The remaining limits concern generality and measurement scope. The LSApp trace provides chronological foreground app launches and supports per-user training, validation, and test splits; however, the 279-user fixed capacity evaluation does not establish global representativeness or guarantee the same gain magnitude on newer smartphone workloads. Larger and more recent traces may differ in app ecosystems and user switching patterns. The emulator benchmark addresses a different limitation by adding heterogeneous synthetic footprints and Android cached-process execution, but does not replace physical-device energy measurement or evaluation on real installed applications. The proposed calibrated resident ranking is most useful under tight cache capacity and sufficient launch history, and the emulator benchmark shows that the same ranking can be embedded and measured in AOSP. Validation on larger modern app usage traces and physical devices remains necessary in order to establish broader deployment-level generality.

6. Conclusions

This paper studies smartphone app eviction as a victim app selection problem rather than as a next-app classification or lower-layer memory reclamation task. We argue that relaunch distance is the appropriate future use quantity for this setting, and that raw prediction alone is insufficient because eviction decisions must compare predicted and fallback candidates on a common scale. To address this mismatch, we proposed a calibrated relaunch distance framework that combines an explicit non-returning outcome, an aging baseline, and weighted interpolation between prediction and fallback scores.

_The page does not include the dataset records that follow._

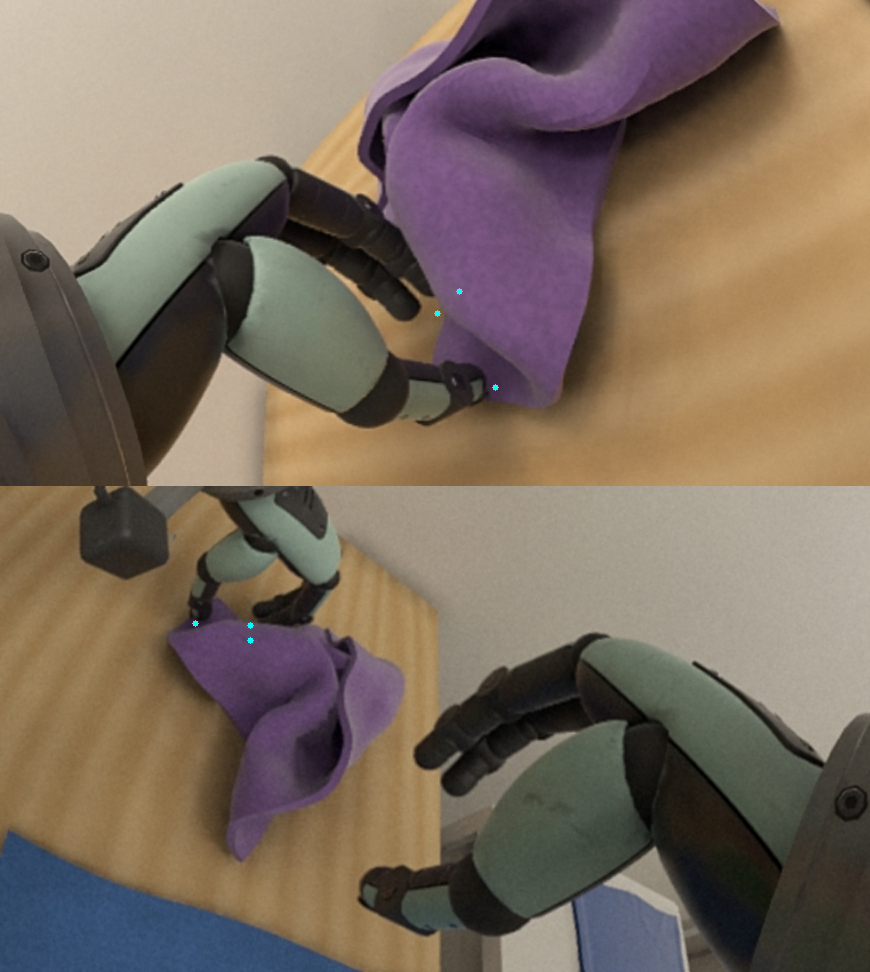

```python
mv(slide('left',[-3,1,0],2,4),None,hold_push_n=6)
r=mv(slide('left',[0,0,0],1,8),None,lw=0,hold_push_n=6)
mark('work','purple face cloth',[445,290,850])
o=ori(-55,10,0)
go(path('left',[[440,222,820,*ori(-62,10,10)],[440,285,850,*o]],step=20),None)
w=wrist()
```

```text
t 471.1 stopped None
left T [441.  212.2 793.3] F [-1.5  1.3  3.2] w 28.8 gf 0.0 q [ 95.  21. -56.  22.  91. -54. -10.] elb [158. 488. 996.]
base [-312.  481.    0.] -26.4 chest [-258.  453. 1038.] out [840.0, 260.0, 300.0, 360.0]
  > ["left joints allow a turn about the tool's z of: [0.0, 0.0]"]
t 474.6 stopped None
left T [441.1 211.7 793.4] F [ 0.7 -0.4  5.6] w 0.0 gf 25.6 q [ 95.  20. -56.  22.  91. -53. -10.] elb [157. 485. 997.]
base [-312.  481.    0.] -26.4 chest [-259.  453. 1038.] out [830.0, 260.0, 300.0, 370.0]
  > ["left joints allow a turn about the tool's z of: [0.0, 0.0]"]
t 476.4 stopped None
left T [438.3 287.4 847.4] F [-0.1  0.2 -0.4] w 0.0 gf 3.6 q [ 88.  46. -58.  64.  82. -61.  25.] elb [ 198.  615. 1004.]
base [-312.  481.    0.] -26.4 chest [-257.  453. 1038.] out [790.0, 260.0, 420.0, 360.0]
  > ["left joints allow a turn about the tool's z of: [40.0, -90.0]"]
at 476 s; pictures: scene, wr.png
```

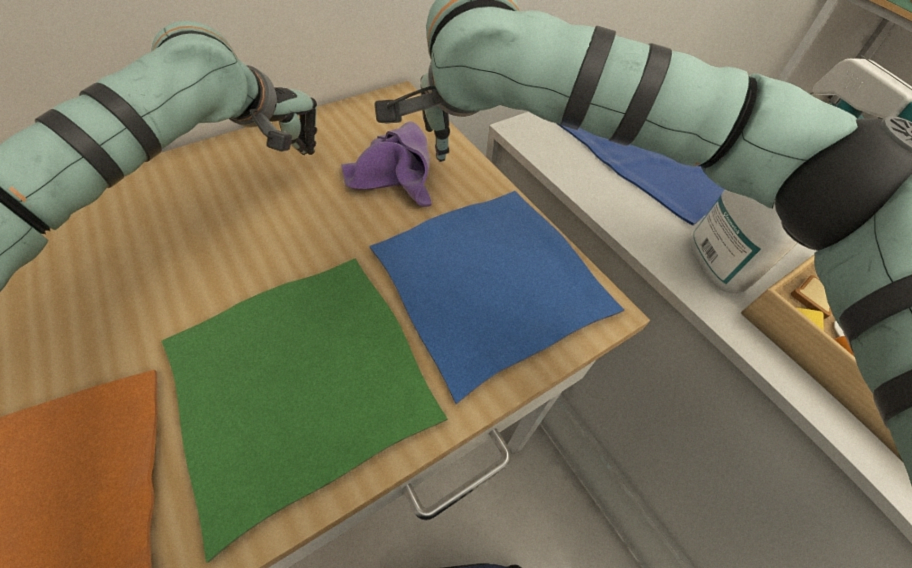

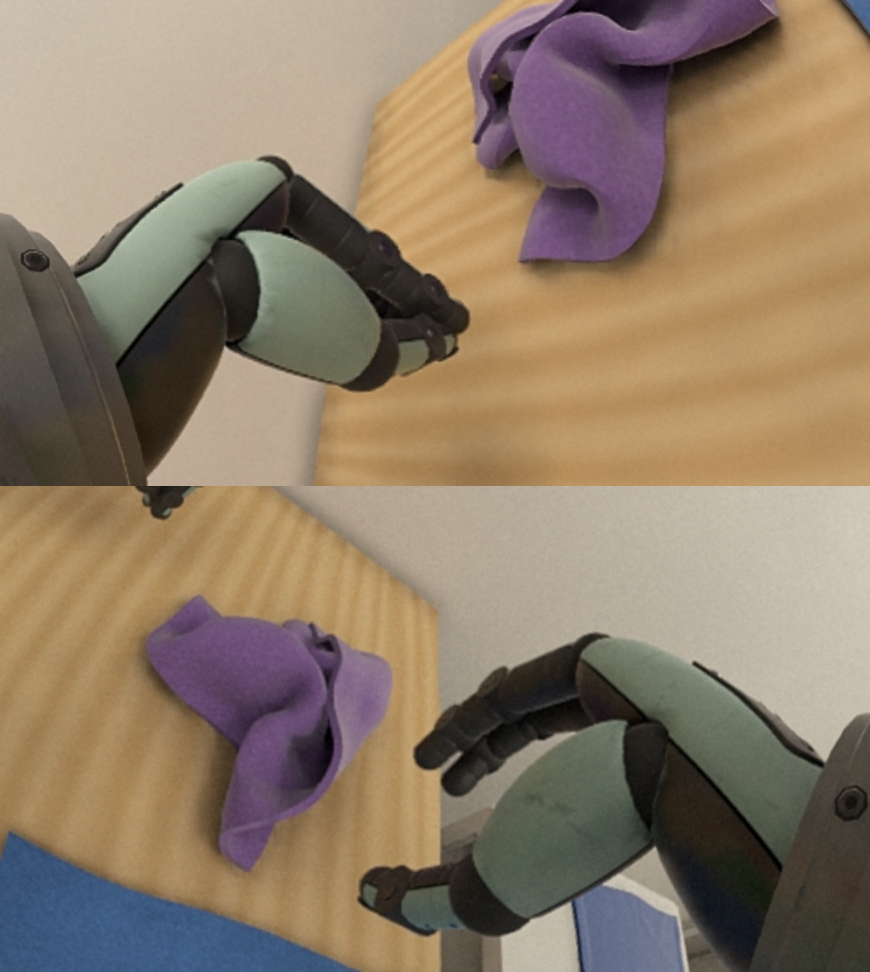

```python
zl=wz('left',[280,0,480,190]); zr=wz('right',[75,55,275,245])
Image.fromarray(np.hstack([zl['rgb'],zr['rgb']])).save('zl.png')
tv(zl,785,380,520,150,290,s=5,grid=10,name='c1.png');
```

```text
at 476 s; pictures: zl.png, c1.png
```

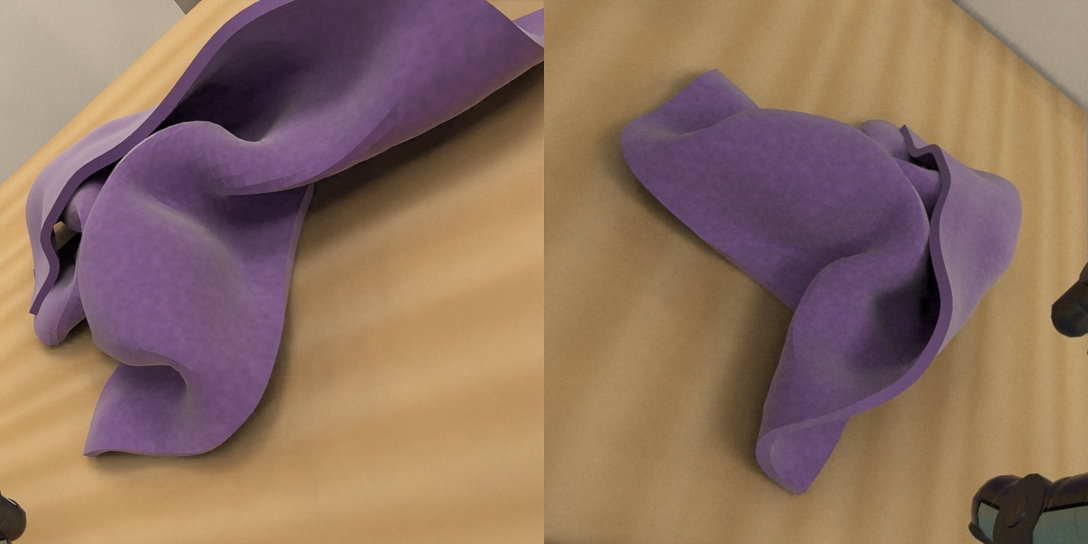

In our evaluation on the 279-user set, the proposed method stayed above LRU from $C=5$ to $C=13$ and became effectively tied with LRU at $C=14$ and $C=15$, which is consistent with saturation of the oracle–LRU gap at larger capacities. The most important regime is tight capacity: at $C=5$, our proposed Calibrated-RD(Tx) demonstrates an improved hit ratio from $0.7617$ to $0.7691$, outperforming both LeCaR-APP and Hybrid-RD(LSTM) in this regime. The AOSP emulator results further show that the proposed method reduces the mean launch time and the memory footprint per event. These results indicate that calibrated ranking of resident apps can be used by the operating system as an eviction priority signal.

The main limitation of this paper is that the quantitative gains are measured on the app traces mapped on synthetic APK workloads in an emulator. Broader validation on larger modern app usage traces, real-world apps on physical devices, and energy measurements remains as future work.